- Genres: Action-adventure game, stealth game
- Developer: Asobo Studio
- Publisher: Focus Entertainment
- First release: A Plague Tale: Innocence 14 May 2019
- Latest release: Resonance: A Plague Tale Legacy 27 August 2026

= A Plague Tale =

Video game series

A Plague Tale is a historical action-adventure and stealth video game series developed by Asobo Studio and published by Focus Entertainment. Set during the Black Death in 14th-century France, the series follows siblings Amicia and Hugo de Rune as they struggle to survive amid war, plague, and the supernatural curse known as the Prima Macula. The games combine stealth, puzzle-solving, and narrative-driven gameplay, often featuring swarms of rats as a central gameplay mechanic.

== Games ==

Release timeline
| 2019 | A Plague Tale: Innocence |
2020–2021
| 2022 | A Plague Tale: Requiem |
2023–2025
| 2026 | Resonance: A Plague Tale Legacy |

=== A Plague Tale: Innocence (2019) ===

Innocence was released on 14 May 2019 for Windows, PlayStation 4, and Xbox One. The game follows Amicia de Rune as she protects her younger brother Hugo from the Inquisition while uncovering the secrets of his mysterious illness, the Prima Macula.

=== A Plague Tale: Requiem (2022) ===

Requiem was released on 18 October 2022 for Windows, PlayStation 5, Xbox Series X/S, and Nintendo Switch (cloud version). Set several months after the events of Innocence, the game follows Amicia and Hugo as they travel through southern France in search of a cure for Hugo's condition.
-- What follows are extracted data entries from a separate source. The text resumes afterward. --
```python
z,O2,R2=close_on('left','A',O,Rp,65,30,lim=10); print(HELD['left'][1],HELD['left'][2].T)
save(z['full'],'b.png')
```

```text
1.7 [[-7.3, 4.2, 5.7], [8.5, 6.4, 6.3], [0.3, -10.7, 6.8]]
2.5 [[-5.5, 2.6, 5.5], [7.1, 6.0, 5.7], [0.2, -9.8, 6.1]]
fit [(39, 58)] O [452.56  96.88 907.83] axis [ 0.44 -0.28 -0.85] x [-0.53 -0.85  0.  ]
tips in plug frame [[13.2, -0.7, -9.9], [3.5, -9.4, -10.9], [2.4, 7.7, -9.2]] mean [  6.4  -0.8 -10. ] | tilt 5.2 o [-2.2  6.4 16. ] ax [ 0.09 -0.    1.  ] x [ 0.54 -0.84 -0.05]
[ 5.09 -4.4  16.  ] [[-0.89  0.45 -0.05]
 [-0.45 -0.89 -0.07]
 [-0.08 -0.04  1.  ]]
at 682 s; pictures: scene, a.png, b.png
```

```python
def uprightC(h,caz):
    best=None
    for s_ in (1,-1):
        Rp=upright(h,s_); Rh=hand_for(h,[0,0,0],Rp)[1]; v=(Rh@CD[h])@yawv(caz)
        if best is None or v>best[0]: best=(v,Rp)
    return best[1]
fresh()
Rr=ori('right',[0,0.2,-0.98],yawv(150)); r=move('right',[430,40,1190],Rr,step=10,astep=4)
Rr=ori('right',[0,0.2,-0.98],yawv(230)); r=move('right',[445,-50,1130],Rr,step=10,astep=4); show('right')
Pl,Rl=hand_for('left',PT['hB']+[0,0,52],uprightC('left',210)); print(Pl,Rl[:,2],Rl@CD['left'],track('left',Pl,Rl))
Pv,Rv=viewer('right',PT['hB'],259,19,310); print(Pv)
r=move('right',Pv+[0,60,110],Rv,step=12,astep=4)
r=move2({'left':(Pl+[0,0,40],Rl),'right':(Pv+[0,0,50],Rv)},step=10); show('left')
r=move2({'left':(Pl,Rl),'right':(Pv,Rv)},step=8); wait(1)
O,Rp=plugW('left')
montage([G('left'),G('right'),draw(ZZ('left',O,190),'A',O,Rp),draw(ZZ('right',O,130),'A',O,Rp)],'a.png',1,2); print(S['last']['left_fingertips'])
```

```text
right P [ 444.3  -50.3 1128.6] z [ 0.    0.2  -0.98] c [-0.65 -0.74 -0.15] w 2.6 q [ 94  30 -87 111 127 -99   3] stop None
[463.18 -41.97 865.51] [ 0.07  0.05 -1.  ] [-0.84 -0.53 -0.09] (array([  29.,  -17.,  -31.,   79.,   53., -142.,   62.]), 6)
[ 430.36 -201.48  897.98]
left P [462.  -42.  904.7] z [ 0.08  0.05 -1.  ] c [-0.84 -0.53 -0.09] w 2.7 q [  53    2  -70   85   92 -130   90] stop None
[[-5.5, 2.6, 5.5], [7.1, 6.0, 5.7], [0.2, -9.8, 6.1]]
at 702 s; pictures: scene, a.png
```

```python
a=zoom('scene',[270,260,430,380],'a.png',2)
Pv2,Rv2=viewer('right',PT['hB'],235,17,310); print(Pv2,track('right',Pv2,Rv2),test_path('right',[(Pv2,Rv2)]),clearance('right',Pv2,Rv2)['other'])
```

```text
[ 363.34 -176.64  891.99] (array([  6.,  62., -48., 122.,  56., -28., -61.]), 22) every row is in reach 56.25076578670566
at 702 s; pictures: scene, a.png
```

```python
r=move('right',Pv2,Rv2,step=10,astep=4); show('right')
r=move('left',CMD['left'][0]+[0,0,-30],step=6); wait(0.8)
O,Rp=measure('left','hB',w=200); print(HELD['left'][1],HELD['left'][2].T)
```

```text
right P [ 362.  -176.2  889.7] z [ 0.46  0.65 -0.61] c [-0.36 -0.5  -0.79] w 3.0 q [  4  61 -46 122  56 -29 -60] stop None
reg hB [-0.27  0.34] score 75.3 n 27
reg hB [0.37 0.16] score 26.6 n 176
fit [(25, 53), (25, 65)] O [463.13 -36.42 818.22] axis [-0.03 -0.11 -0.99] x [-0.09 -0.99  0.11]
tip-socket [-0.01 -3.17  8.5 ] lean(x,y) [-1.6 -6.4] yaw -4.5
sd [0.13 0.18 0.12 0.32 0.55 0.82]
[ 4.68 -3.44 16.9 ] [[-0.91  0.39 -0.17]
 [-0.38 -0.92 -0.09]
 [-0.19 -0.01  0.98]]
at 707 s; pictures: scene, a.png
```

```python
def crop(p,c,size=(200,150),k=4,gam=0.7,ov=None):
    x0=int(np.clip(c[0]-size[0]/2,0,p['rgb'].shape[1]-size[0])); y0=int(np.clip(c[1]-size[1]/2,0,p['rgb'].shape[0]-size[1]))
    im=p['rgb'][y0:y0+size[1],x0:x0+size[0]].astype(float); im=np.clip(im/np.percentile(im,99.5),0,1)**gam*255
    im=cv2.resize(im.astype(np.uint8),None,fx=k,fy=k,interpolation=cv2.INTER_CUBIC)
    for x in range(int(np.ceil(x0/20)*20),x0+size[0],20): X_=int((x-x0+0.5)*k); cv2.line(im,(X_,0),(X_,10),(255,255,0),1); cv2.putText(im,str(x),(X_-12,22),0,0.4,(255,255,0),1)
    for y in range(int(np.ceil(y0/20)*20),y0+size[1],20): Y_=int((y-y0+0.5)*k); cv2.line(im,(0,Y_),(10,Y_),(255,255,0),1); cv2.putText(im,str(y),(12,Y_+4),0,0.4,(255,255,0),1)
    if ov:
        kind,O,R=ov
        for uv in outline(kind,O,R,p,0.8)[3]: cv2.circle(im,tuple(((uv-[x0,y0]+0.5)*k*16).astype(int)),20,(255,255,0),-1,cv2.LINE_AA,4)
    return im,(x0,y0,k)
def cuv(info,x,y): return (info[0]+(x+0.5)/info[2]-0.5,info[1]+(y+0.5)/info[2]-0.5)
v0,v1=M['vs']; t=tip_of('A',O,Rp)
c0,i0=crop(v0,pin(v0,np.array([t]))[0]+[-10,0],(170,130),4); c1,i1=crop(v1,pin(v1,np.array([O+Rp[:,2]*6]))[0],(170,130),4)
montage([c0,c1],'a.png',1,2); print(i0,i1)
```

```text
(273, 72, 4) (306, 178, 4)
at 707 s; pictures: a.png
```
=== Resonance: A Plague Tale Legacy (2026) ===

Resonance: A Plague Tale Legacy is a prequel to the first two games. It was announced in June 2025 and was released on 27 August 2026.

== Gameplay ==

The A Plague Tale games are played from a third-person perspective and combine stealth, environmental puzzles, crafting, and action-adventure mechanics. Light plays a major role in gameplay, as swarms of plague-carrying rats avoid illuminated areas. Players use tools such as slings, alchemical mixtures, and later crossbows to overcome enemies and obstacles.

== Development ==

The series is developed by French studio Asobo Studio and published by Focus Entertainment. The developers drew inspiration from medieval France, the Black Death, and historical conflicts of the 14th century. The franchise gained recognition for its narrative focus, character performances, and unique rat swarm technology.

== Reception ==

The series has received generally positive reviews from critics, who praised its storytelling, atmosphere, visual presentation, and performances. Amicia and Hugo's relationship has been cited as one of the strongest aspects of the franchise, while the rat swarm mechanics became a defining feature of the series.